Resources bundled with this skill:
- `references/style-guide.md` for visual direction and report presentation rules
- `assets/html-report-starter.html` for a reusable standalone HTML/CSS starter
## Workflow
### 1. Acquire and frame the target
Work from local code when possible, not just the GitHub PR page.
Gather:
- target branch or worktree
- diff size and changed subsystems
- relevant repo docs, specs, and invariants
- contributor intent if it is documented in PR text or design docs
Start by answering: what is this change *trying* to become?
### 2. Build a mental model of the system
Do not stop at file-by-file notes. Reconstruct the design:
- what new runtime or contract exists
- which layers changed: db, shared types, server, UI, CLI, docs
- lifecycle: install, startup, execution, UI, failure, disablement
- trust boundary: what code runs where, under what authority
For large contributions, include a tutorial-style section that teaches the
system from first principles.
### 3. Review like a maintainer
Findings come first. Order by severity.
Prioritize:
- behavioral regressions
- trust or security gaps
- misleading abstractions
- lifecycle and operational risks
- coupling that will be hard to unwind
- missing tests or unverifiable claims
Always cite concrete file references when possible.
### 4. Distinguish the objection type
Be explicit about whether a concern is:
- product direction
- architecture
- implementation quality
- rollout strategy
- documentation honesty
Do not hide an architectural objection inside a scope objection.
### 5. Compare to external precedents when needed
If the contribution introduces a framework or platform concept, compare it to
similar open-source systems.
When comparing:
- prefer official docs or source
- focus on extension boundaries, context passing, trust model, and UI ownership
- extract lessons, not just similarities
Good comparison questions:
- Who owns lifecycle?
- Who owns UI composition?
- Is context explicit or ambient?
- Are plugins trusted code or sandboxed code?
- Are extension points named and typed?
### 6. Make the recommendation actionable
Do not stop at "merge" or "do not merge."
Choose one:
- merge as-is
- merge after specific redesign
- salvage specific pieces
- keep as design research
If rejecting or narrowing, say what should be kept.

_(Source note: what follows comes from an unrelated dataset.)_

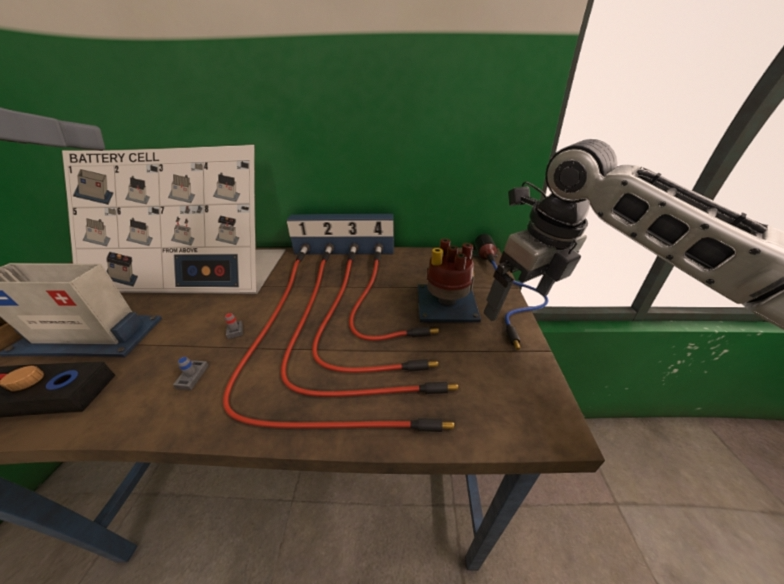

Useful recommendation buckets:
- keep the protocol/type model
- redesign the UI boundary
- narrow the initial surface area
- defer third-party execution
- ship a host-owned extension-point model first
### 7. Build the artifact
Suggested report structure:
1. Executive summary
2. What the PR actually adds
3. Tutorial: how the system works
4. Strengths
5. Main findings
6. Comparisons
7. Recommendation
For HTML reports:
- use intentional typography and color
- make navigation easy for long reports
- favor strong section headings and small reference labels
- avoid generic dashboard styling
Before building from scratch, read `references/style-guide.md`.
If a fast polished starter is helpful, begin from `assets/html-report-starter.html`
and replace the placeholder content with the actual report.

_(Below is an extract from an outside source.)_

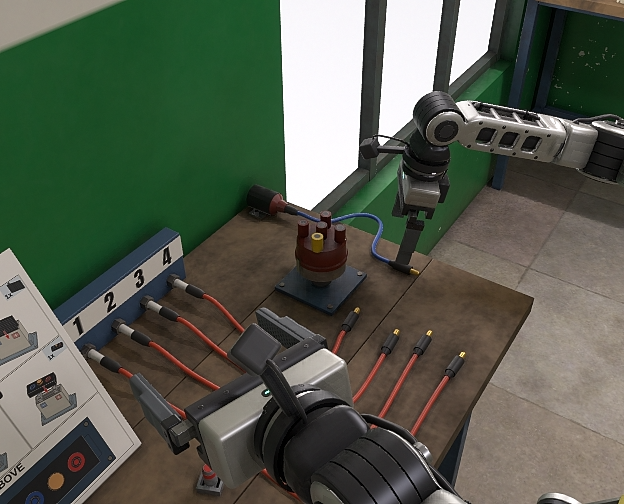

### 8. Verify before handoff
Check:
- artifact path exists
- findings still match the actual code
- any requested forbidden strings are absent from generated output
- if tests were not run, say so explicitly
## Review Heuristics
### Plugin and platform work
Watch closely for:
- docs claiming sandboxing while runtime executes trusted host processes
- module-global state used to smuggle React context
- hidden dependence on render order
- plugins reaching into host internals instead of using explicit APIs
- "capabilities" that are really policy labels on top of fully trusted code
### Good signs
- typed contracts shared across layers
- explicit extension points
- host-owned lifecycle
- honest trust model
- narrow first rollout with room to grow
## Final Response
In chat, summarize:
- where the report is
- your overall call
- the top one or two reasons
- whether verification or tests were skipped
Keep the chat summary shorter than the report itself.